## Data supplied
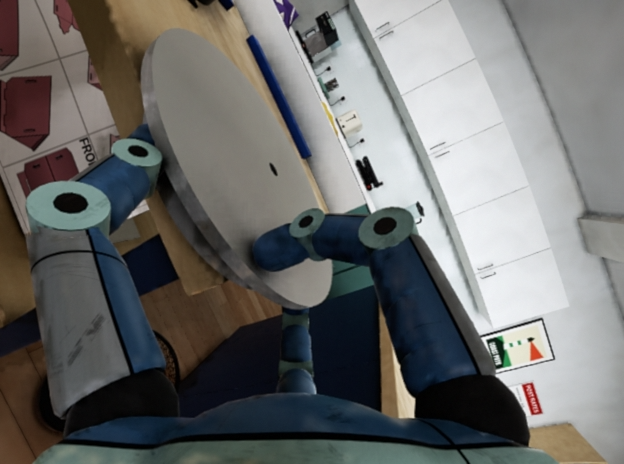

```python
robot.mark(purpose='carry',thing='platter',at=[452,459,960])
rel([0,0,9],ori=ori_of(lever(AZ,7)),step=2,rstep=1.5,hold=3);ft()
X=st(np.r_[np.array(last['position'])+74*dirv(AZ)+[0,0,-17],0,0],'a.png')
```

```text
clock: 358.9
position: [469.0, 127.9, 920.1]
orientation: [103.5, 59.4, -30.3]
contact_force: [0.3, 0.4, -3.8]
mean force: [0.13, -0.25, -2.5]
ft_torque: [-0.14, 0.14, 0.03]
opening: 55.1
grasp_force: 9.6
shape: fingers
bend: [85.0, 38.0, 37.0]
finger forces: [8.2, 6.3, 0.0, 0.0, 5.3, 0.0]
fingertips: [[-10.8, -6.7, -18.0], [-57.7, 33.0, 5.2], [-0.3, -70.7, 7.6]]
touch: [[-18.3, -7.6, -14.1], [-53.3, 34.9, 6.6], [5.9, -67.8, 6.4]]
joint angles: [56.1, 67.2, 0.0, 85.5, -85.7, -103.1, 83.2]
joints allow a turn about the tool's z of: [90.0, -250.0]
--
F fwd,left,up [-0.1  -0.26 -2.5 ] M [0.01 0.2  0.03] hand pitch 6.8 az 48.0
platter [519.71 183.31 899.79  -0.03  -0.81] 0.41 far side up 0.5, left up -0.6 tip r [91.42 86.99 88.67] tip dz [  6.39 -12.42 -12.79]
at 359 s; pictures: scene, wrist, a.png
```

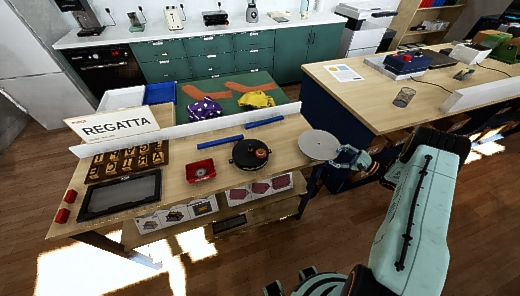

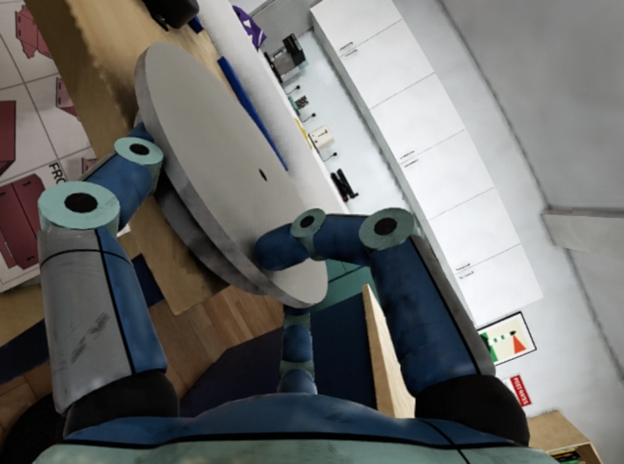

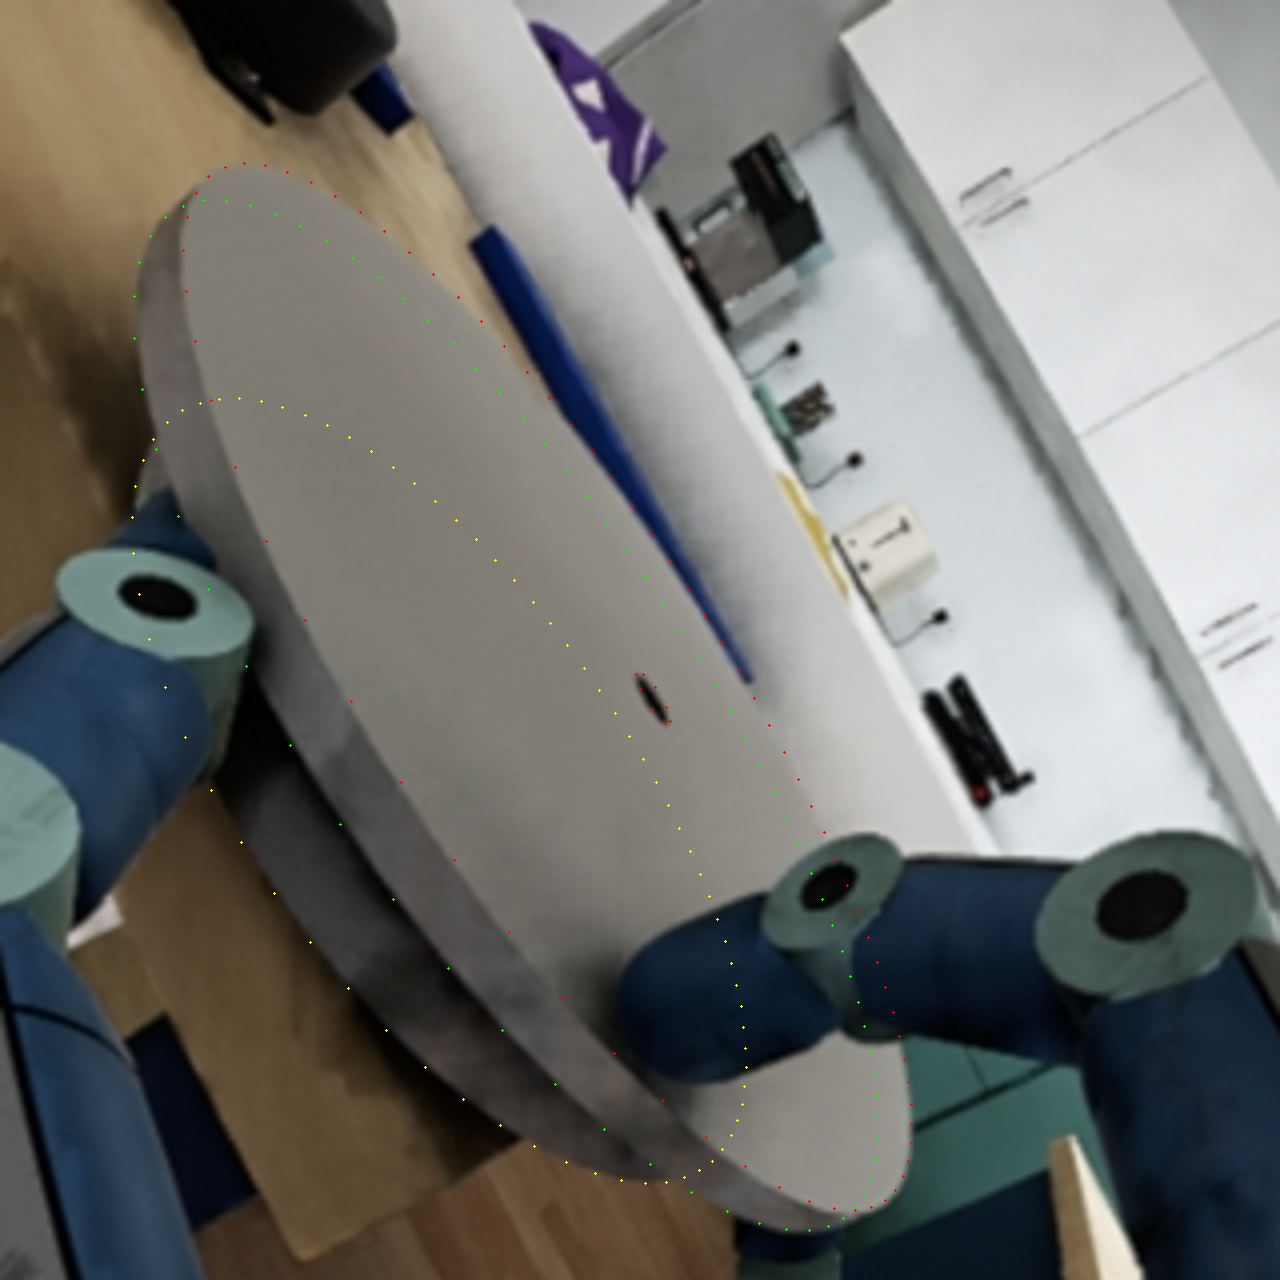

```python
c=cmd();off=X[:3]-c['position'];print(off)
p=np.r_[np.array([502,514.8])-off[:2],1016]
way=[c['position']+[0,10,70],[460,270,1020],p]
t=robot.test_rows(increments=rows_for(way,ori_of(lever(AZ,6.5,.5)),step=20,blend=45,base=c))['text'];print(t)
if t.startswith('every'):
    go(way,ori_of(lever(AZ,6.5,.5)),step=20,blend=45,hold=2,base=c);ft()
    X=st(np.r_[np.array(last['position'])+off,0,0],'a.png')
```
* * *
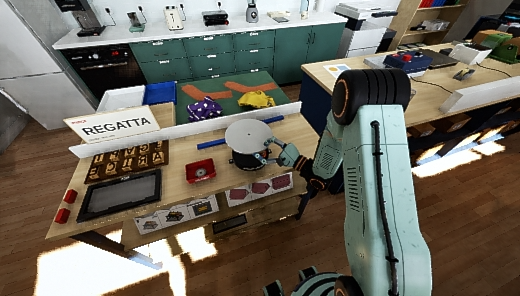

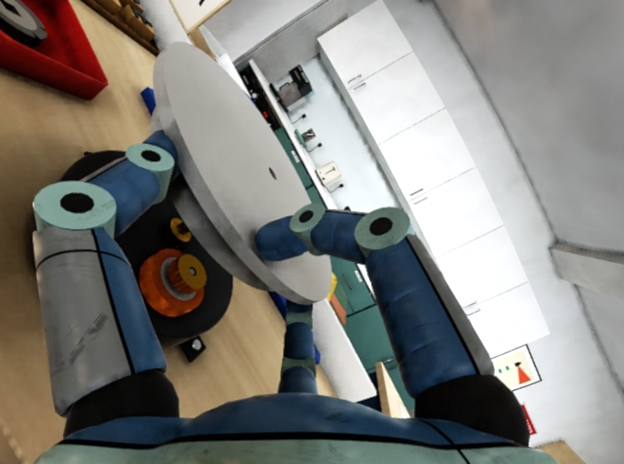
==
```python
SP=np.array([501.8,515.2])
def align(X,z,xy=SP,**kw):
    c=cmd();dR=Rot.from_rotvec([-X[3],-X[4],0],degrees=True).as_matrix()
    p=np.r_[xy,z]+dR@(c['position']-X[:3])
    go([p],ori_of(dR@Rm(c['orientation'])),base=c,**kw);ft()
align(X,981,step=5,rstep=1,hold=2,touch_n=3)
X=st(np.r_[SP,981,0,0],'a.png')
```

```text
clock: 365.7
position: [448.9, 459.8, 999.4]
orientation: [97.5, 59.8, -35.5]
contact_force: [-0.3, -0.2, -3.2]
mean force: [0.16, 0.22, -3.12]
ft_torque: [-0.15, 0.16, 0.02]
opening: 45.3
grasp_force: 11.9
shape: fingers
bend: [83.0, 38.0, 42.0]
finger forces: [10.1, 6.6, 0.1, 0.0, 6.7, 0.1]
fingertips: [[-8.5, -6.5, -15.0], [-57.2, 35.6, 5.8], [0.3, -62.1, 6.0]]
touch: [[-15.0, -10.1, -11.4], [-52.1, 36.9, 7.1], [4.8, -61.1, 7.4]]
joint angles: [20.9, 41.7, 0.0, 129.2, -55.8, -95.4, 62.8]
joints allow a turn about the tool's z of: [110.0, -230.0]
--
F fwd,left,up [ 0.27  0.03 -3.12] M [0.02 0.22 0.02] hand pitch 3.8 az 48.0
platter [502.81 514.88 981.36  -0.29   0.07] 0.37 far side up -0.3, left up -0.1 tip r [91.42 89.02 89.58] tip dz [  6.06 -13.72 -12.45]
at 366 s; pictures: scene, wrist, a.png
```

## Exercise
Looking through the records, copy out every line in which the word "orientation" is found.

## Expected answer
orientation: [103.5, 59.4, -30.3]
    go([p],ori_of(dR@Rm(c['orientation'])),base=c,**kw);ft()
orientation: [97.5, 59.8, -35.5]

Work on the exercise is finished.